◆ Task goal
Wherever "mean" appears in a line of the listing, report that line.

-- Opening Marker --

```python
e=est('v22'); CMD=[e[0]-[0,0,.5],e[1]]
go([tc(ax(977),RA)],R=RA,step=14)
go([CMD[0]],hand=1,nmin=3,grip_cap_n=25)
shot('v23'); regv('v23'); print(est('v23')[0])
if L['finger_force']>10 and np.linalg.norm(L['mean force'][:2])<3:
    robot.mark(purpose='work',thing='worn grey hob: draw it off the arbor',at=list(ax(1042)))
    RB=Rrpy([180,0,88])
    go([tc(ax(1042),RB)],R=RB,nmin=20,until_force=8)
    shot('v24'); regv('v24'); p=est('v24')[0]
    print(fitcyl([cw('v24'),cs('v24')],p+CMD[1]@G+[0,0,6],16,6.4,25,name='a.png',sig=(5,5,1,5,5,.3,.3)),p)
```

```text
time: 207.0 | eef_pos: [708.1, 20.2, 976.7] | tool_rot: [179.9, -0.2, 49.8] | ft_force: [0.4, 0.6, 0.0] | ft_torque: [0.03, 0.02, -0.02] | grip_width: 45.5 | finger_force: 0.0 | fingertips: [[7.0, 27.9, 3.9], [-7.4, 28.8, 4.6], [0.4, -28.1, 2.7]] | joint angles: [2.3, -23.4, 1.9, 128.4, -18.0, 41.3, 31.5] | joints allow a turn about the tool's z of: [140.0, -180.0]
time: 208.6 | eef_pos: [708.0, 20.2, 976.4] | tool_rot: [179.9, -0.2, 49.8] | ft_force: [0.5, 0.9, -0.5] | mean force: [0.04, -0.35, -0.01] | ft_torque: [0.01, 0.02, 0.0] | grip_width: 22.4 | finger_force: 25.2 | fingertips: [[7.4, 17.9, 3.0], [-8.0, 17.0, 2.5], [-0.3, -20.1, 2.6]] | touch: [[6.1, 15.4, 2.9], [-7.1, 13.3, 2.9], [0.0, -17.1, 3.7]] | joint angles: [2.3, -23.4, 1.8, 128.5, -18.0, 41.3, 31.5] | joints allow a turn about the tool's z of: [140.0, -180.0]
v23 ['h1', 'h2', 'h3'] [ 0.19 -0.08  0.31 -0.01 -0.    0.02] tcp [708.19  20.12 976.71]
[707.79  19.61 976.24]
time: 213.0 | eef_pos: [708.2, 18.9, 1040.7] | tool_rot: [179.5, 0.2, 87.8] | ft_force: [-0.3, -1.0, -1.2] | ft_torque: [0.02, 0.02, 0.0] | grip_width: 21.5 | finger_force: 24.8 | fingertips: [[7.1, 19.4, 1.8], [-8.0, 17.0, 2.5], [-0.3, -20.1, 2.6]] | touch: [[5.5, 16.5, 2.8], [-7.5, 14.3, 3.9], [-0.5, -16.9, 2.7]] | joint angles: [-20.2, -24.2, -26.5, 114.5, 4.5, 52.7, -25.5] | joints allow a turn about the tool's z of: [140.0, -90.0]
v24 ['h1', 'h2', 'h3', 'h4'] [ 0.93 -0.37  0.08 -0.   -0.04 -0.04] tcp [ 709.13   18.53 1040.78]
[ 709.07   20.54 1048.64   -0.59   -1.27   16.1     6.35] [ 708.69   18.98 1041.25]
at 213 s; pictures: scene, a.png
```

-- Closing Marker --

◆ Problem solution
if L['finger_force']>10 and np.linalg.norm(L['mean force'][:2])<3:
time: 208.6 | eef_pos: [708.0, 20.2, 976.4] | tool_rot: [179.9, -0.2, 49.8] | ft_force: [0.5, 0.9, -0.5] | mean force: [0.04, -0.35, -0.01] | ft_torque: [0.01, 0.02, 0.0] | grip_width: 22.4 | finger_force: 25.2 | fingertips: [[7.4, 17.9, 3.0], [-8.0, 17.0, 2.5], [-0.3, -20.1, 2.6]] | touch: [[6.1, 15.4, 2.9], [-7.1, 13.3, 2.9], [0.0, -17.1, 3.7]] | joint angles: [2.3, -23.4, 1.8, 128.5, -18.0, 41.3, 31.5] | joints allow a turn about the tool's z of: [140.0, -180.0]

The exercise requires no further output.